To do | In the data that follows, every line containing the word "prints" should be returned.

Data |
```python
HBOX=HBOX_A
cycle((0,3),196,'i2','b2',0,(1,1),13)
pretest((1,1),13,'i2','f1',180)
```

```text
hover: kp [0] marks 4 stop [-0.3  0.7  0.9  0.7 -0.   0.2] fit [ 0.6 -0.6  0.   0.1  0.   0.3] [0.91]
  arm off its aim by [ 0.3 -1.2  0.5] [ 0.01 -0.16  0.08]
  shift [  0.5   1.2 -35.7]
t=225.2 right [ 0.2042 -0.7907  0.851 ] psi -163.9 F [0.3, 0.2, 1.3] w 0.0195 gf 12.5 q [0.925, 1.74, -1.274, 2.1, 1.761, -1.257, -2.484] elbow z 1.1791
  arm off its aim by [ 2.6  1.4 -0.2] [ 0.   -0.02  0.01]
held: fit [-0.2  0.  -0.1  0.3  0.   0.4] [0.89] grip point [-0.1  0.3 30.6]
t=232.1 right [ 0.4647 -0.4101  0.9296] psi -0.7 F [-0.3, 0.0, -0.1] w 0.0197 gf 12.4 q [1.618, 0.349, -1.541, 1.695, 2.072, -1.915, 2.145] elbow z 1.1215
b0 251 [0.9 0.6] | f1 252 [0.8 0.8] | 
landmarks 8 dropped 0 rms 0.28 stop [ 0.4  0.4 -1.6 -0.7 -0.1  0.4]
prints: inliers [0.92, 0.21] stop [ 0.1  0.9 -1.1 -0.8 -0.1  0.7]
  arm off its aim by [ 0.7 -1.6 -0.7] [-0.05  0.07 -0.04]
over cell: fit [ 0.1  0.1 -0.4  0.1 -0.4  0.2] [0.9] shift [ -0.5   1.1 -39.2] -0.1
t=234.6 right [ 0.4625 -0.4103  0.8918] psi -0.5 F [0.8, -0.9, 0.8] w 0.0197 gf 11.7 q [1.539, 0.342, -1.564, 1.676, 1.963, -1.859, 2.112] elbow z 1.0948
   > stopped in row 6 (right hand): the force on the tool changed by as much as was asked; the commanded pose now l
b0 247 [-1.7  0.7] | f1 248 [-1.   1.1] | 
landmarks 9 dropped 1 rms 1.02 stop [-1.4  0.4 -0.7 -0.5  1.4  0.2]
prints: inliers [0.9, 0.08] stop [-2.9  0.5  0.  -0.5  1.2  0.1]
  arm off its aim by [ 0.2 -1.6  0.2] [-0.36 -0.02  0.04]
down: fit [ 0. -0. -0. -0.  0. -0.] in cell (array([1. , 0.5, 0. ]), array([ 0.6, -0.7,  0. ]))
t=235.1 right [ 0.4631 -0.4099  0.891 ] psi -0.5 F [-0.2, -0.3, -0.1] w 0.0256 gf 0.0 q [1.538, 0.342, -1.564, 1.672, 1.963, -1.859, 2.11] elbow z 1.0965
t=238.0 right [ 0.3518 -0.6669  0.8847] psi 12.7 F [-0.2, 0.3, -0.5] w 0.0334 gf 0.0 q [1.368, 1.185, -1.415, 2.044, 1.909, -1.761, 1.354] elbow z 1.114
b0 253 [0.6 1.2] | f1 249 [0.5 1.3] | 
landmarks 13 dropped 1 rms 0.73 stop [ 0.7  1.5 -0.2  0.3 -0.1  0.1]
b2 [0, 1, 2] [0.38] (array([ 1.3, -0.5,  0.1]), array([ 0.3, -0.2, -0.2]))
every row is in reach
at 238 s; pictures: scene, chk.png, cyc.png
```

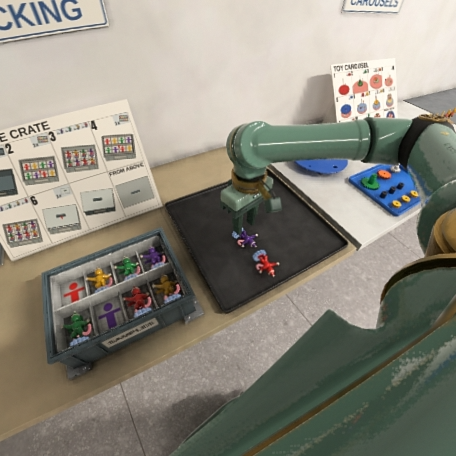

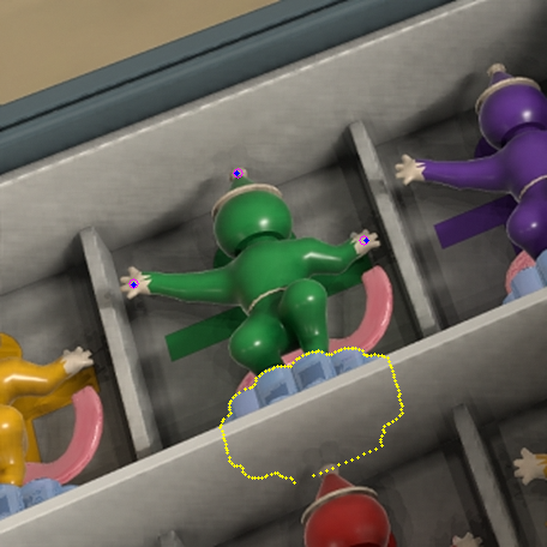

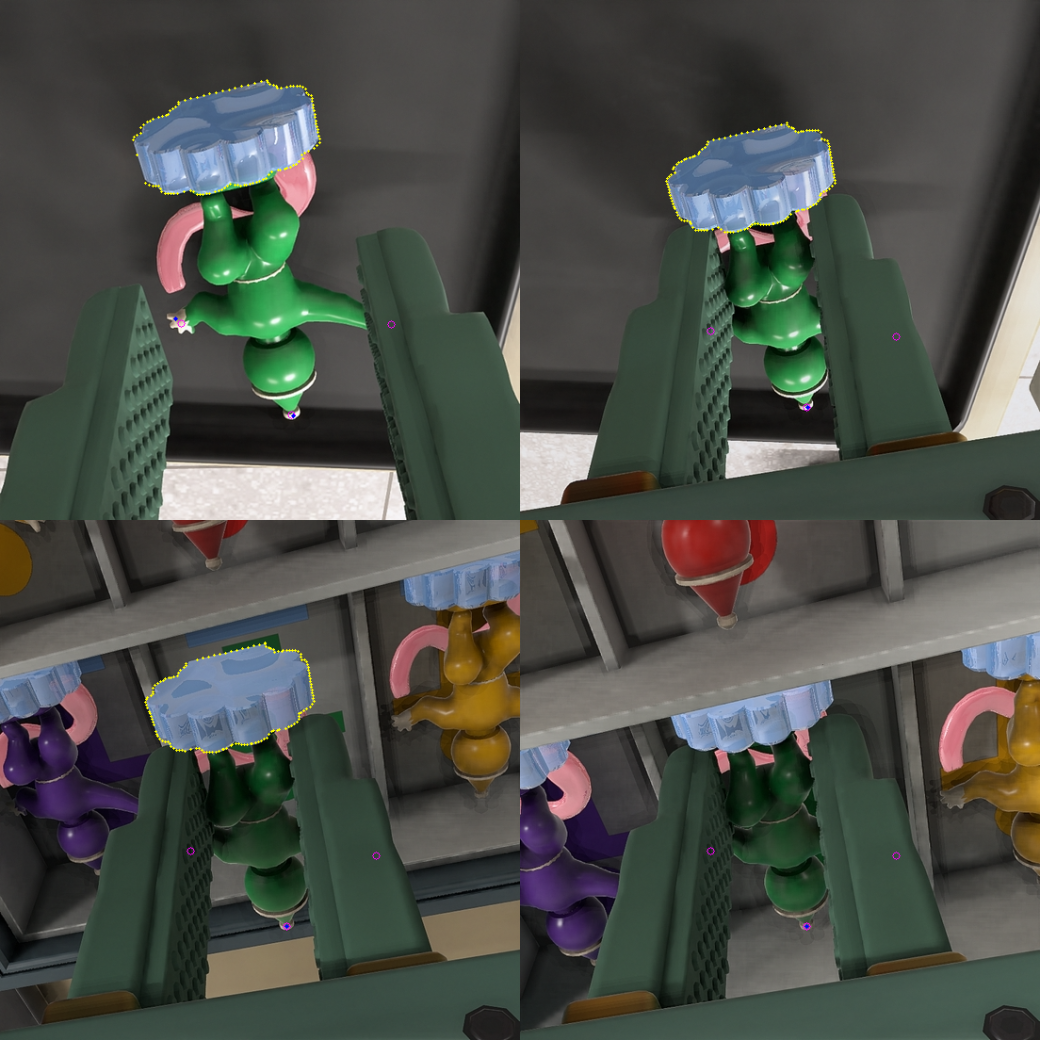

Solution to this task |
prints: inliers [0.92, 0.21] stop [ 0.1  0.9 -1.1 -0.8 -0.1  0.7]
prints: inliers [0.9, 0.08] stop [-2.9  0.5  0.  -0.5  1.2  0.1]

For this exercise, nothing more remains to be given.